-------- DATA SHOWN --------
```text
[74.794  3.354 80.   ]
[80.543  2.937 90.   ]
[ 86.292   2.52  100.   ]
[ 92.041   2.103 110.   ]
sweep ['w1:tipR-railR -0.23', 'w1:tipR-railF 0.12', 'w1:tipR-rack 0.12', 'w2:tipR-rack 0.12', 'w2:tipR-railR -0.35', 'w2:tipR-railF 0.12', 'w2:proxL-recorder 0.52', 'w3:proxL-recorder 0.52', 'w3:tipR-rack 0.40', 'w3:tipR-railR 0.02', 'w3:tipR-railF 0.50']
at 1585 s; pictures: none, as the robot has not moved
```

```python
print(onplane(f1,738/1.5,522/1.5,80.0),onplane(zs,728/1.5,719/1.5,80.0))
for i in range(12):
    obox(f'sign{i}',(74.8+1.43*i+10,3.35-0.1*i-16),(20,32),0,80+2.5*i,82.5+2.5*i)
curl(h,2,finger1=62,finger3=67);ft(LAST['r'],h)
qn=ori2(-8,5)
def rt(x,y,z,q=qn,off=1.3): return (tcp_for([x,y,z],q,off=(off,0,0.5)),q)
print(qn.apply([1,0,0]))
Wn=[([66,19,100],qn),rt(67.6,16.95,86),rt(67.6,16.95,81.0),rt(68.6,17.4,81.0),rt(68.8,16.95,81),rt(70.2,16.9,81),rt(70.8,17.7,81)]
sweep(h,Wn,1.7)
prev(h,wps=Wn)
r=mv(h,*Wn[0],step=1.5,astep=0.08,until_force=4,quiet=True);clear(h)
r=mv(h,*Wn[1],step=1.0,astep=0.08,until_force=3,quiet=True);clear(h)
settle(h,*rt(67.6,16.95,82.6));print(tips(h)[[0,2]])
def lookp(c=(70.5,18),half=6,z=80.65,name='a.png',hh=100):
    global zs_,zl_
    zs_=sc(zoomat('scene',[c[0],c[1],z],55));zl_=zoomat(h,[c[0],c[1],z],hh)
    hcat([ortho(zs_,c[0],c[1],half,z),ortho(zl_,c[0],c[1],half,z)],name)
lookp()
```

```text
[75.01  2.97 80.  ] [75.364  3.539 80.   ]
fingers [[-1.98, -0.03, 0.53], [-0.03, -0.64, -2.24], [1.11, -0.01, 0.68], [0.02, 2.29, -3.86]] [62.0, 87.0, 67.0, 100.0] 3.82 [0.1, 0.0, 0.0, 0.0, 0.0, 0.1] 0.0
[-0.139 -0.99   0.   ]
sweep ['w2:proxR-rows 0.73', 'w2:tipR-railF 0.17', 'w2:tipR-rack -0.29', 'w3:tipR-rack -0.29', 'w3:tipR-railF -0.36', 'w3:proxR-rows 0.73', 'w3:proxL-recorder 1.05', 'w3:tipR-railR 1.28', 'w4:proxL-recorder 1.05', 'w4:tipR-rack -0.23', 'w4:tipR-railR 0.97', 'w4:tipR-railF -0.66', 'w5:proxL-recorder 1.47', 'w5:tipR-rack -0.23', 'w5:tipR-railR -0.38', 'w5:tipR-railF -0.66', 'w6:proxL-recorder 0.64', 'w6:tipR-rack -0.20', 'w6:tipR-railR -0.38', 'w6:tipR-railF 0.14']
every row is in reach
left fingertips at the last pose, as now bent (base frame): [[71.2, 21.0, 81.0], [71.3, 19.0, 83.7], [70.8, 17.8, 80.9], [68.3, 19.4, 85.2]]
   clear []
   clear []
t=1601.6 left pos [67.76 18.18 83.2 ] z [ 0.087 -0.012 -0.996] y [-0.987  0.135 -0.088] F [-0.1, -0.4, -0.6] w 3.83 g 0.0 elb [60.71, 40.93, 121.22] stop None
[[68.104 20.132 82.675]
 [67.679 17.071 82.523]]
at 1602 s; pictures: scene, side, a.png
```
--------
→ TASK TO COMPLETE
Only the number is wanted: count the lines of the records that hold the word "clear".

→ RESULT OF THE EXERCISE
4